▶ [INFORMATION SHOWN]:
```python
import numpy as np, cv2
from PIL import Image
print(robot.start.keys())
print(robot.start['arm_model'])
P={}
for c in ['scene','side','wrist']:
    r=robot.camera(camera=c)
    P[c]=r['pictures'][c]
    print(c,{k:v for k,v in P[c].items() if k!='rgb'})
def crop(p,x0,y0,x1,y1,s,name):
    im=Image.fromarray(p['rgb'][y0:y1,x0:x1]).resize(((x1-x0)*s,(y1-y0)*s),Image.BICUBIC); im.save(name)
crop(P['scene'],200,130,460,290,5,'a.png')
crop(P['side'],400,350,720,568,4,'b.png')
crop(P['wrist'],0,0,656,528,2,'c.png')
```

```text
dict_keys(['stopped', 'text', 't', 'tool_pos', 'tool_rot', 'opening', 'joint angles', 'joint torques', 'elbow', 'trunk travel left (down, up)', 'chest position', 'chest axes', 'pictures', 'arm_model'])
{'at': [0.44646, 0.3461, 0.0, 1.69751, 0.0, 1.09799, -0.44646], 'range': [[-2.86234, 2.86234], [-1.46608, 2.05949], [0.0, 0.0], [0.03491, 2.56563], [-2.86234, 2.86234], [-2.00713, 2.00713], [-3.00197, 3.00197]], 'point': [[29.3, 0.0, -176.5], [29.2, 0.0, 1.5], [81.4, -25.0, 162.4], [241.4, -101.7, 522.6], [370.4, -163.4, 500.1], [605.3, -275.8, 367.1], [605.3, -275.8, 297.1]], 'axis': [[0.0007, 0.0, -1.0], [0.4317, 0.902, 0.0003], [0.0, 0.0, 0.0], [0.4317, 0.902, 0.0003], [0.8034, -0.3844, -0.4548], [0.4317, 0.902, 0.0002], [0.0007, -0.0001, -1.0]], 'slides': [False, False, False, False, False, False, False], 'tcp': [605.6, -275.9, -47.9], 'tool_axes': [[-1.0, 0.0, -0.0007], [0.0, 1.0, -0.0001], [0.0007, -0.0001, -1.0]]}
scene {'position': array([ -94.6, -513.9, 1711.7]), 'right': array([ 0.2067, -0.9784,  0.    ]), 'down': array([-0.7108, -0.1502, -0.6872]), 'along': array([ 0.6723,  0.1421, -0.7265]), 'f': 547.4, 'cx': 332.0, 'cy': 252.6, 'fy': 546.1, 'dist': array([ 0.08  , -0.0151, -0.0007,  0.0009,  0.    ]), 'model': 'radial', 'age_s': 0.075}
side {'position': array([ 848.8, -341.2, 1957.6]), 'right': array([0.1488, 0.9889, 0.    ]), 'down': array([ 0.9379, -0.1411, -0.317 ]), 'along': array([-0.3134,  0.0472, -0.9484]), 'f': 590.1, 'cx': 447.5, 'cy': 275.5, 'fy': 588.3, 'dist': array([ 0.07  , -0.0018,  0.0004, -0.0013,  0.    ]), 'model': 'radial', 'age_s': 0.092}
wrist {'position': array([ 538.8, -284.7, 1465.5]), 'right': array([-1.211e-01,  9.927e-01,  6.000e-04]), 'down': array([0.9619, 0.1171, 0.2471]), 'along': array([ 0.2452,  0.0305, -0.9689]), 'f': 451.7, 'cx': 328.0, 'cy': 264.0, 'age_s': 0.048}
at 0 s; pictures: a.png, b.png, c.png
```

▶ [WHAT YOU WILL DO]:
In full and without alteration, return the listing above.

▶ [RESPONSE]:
```python
import numpy as np, cv2
from PIL import Image
print(robot.start.keys())
print(robot.start['arm_model'])
P={}
for c in ['scene','side','wrist']:
    r=robot.camera(camera=c)
    P[c]=r['pictures'][c]
    print(c,{k:v for k,v in P[c].items() if k!='rgb'})
def crop(p,x0,y0,x1,y1,s,name):
    im=Image.fromarray(p['rgb'][y0:y1,x0:x1]).resize(((x1-x0)*s,(y1-y0)*s),Image.BICUBIC); im.save(name)
crop(P['scene'],200,130,460,290,5,'a.png')
crop(P['side'],400,350,720,568,4,'b.png')
crop(P['wrist'],0,0,656,528,2,'c.png')
```

```text
dict_keys(['stopped', 'text', 't', 'tool_pos', 'tool_rot', 'opening', 'joint angles', 'joint torques', 'elbow', 'trunk travel left (down, up)', 'chest position', 'chest axes', 'pictures', 'arm_model'])
{'at': [0.44646, 0.3461, 0.0, 1.69751, 0.0, 1.09799, -0.44646], 'range': [[-2.86234, 2.86234], [-1.46608, 2.05949], [0.0, 0.0], [0.03491, 2.56563], [-2.86234, 2.86234], [-2.00713, 2.00713], [-3.00197, 3.00197]], 'point': [[29.3, 0.0, -176.5], [29.2, 0.0, 1.5], [81.4, -25.0, 162.4], [241.4, -101.7, 522.6], [370.4, -163.4, 500.1], [605.3, -275.8, 367.1], [605.3, -275.8, 297.1]], 'axis': [[0.0007, 0.0, -1.0], [0.4317, 0.902, 0.0003], [0.0, 0.0, 0.0], [0.4317, 0.902, 0.0003], [0.8034, -0.3844, -0.4548], [0.4317, 0.902, 0.0002], [0.0007, -0.0001, -1.0]], 'slides': [False, False, False, False, False, False, False], 'tcp': [605.6, -275.9, -47.9], 'tool_axes': [[-1.0, 0.0, -0.0007], [0.0, 1.0, -0.0001], [0.0007, -0.0001, -1.0]]}
scene {'position': array([ -94.6, -513.9, 1711.7]), 'right': array([ 0.2067, -0.9784,  0.    ]), 'down': array([-0.7108, -0.1502, -0.6872]), 'along': array([ 0.6723,  0.1421, -0.7265]), 'f': 547.4, 'cx': 332.0, 'cy': 252.6, 'fy': 546.1, 'dist': array([ 0.08  , -0.0151, -0.0007,  0.0009,  0.    ]), 'model': 'radial', 'age_s': 0.075}
side {'position': array([ 848.8, -341.2, 1957.6]), 'right': array([0.1488, 0.9889, 0.    ]), 'down': array([ 0.9379, -0.1411, -0.317 ]), 'along': array([-0.3134,  0.0472, -0.9484]), 'f': 590.1, 'cx': 447.5, 'cy': 275.5, 'fy': 588.3, 'dist': array([ 0.07  , -0.0018,  0.0004, -0.0013,  0.    ]), 'model': 'radial', 'age_s': 0.092}
wrist {'position': array([ 538.8, -284.7, 1465.5]), 'right': array([-1.211e-01,  9.927e-01,  6.000e-04]), 'down': array([0.9619, 0.1171, 0.2471]), 'along': array([ 0.2452,  0.0305, -0.9689]), 'f': 451.7, 'cx': 328.0, 'cy': 264.0, 'age_s': 0.048}
at 0 s; pictures: a.png, b.png, c.png
```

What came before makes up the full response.